Mr O'Donoghue told gardaí how he drove back to Inch and spent some 20 minutes looking for the body but he couldn't remove it from the briars and he ended up just burning some of the plastic with petrol and a lighter that he had brought with him.

"I started talking to the body, saying 'Rob', as if he were alive," said Mr O'Donoghue, adding that he decided to put off committing suicide that night and to return at first light and put the body on the beach where it could be found.

However when he returned home, he became involved in the search for Robert that night and over the following days.

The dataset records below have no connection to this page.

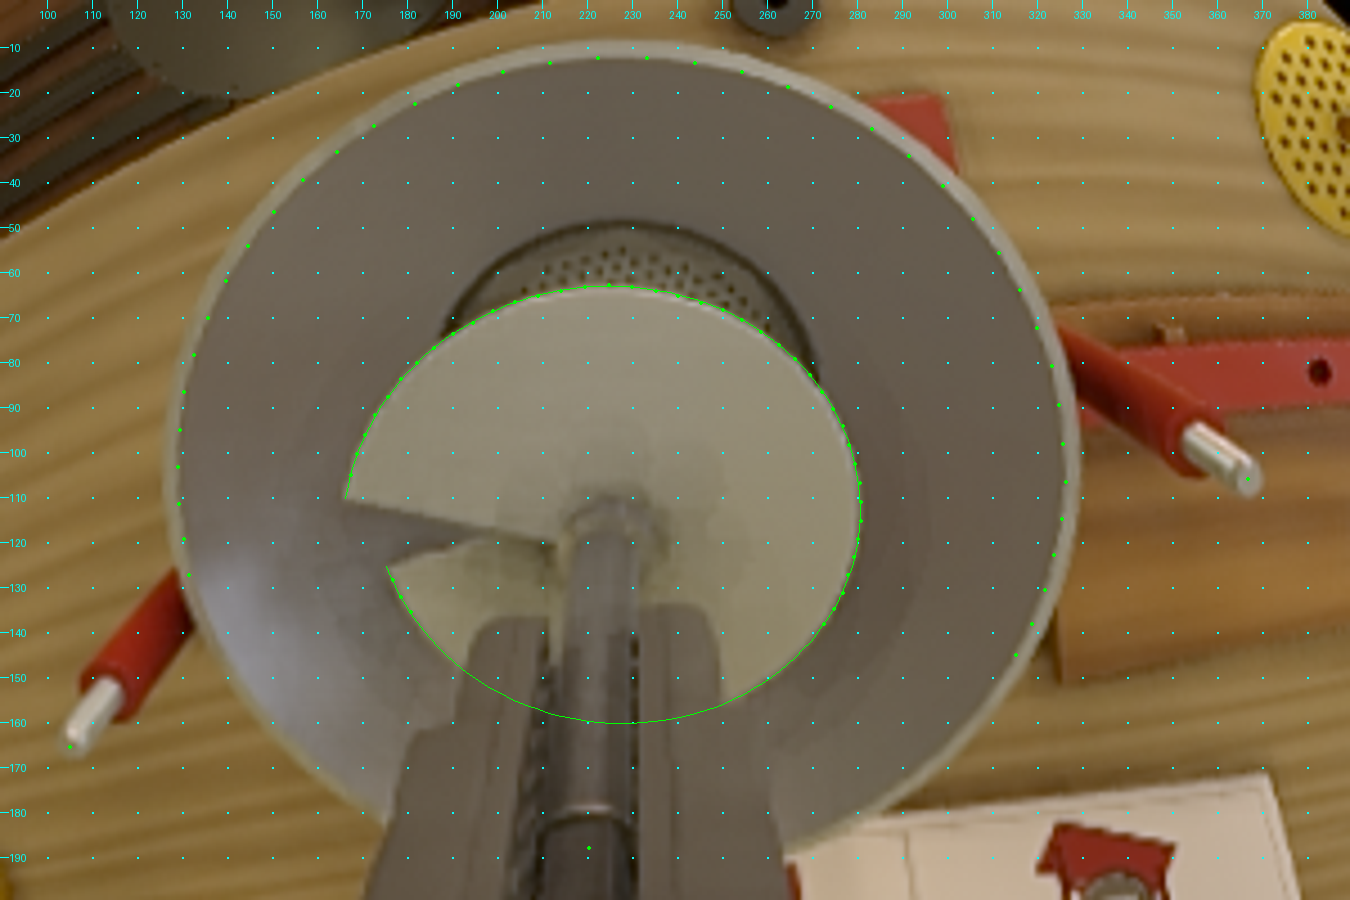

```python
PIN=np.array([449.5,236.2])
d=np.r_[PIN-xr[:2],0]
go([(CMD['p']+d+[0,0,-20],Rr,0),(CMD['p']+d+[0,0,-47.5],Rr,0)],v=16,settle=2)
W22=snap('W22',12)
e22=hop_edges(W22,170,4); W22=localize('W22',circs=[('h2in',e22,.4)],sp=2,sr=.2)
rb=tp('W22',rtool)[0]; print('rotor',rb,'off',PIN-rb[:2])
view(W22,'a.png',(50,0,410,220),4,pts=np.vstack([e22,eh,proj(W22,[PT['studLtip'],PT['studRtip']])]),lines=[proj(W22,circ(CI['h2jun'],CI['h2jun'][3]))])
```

As he continued searching, he found it more difficult to come forward and tell what he had done, he said in his statement.

"As each day went by, I felt the the hole getting bigger and I felt it more difficult to reveal the truth and carry out my plan and remove the body so he could be found; I didn't want him to be found where he was," he said in his statement.

"I am deeply sorry for what happened. Robert was a good friend, he was like a brother to me. If I could switch roles, I would. There was never any intention to harm him, what happened him was a fluke of an accident. I'm sorry I didn't come forward earlier."